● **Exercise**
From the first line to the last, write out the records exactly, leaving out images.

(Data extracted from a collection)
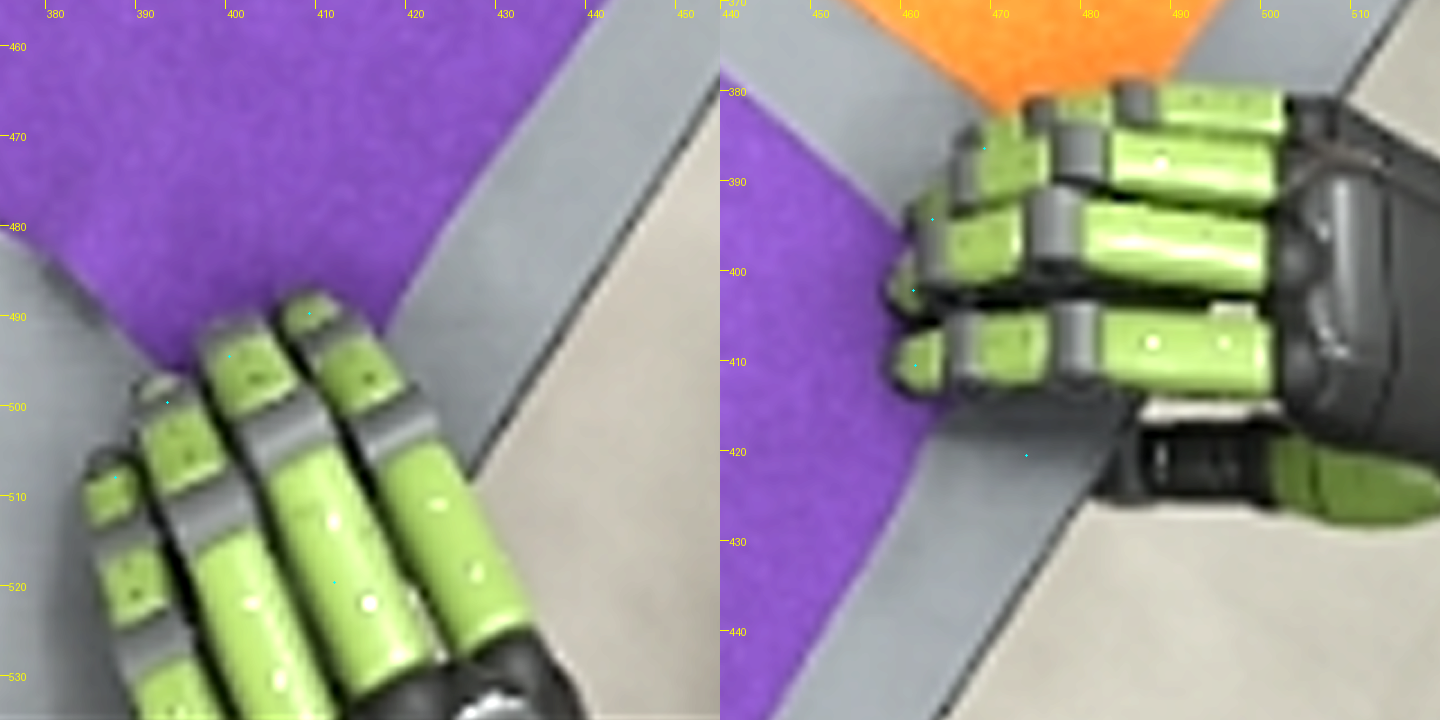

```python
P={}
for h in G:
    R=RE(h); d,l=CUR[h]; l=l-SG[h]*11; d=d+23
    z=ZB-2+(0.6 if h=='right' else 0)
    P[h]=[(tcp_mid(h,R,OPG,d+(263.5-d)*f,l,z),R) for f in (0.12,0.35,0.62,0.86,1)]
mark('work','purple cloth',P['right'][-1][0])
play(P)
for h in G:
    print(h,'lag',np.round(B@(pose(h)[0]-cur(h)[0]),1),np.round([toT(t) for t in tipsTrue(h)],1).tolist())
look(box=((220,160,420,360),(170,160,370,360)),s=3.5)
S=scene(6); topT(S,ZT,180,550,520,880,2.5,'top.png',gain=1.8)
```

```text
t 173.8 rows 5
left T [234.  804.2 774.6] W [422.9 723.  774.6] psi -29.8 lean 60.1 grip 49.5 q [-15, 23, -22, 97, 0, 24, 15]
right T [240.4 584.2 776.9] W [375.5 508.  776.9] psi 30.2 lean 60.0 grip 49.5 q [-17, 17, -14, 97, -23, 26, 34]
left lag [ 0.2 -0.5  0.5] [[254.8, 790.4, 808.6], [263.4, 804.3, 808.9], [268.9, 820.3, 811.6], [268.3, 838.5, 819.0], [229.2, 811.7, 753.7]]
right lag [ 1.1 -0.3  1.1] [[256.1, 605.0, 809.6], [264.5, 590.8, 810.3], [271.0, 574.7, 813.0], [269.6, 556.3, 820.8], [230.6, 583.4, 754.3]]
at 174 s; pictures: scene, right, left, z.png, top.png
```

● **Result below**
```python
P={}
for h in G:
    R=RE(h); d,l=CUR[h]; l=l-SG[h]*11; d=d+23
    z=ZB-2+(0.6 if h=='right' else 0)
    P[h]=[(tcp_mid(h,R,OPG,d+(263.5-d)*f,l,z),R) for f in (0.12,0.35,0.62,0.86,1)]
mark('work','purple cloth',P['right'][-1][0])
play(P)
for h in G:
    print(h,'lag',np.round(B@(pose(h)[0]-cur(h)[0]),1),np.round([toT(t) for t in tipsTrue(h)],1).tolist())
look(box=((220,160,420,360),(170,160,370,360)),s=3.5)
S=scene(6); topT(S,ZT,180,550,520,880,2.5,'top.png',gain=1.8)
```

```text
t 173.8 rows 5
left T [234.  804.2 774.6] W [422.9 723.  774.6] psi -29.8 lean 60.1 grip 49.5 q [-15, 23, -22, 97, 0, 24, 15]
right T [240.4 584.2 776.9] W [375.5 508.  776.9] psi 30.2 lean 60.0 grip 49.5 q [-17, 17, -14, 97, -23, 26, 34]
left lag [ 0.2 -0.5  0.5] [[254.8, 790.4, 808.6], [263.4, 804.3, 808.9], [268.9, 820.3, 811.6], [268.3, 838.5, 819.0], [229.2, 811.7, 753.7]]
right lag [ 1.1 -0.3  1.1] [[256.1, 605.0, 809.6], [264.5, 590.8, 810.3], [271.0, 574.7, 813.0], [269.6, 556.3, 820.8], [230.6, 583.4, 754.3]]
at 174 s; pictures: scene, right, left, z.png, top.png
```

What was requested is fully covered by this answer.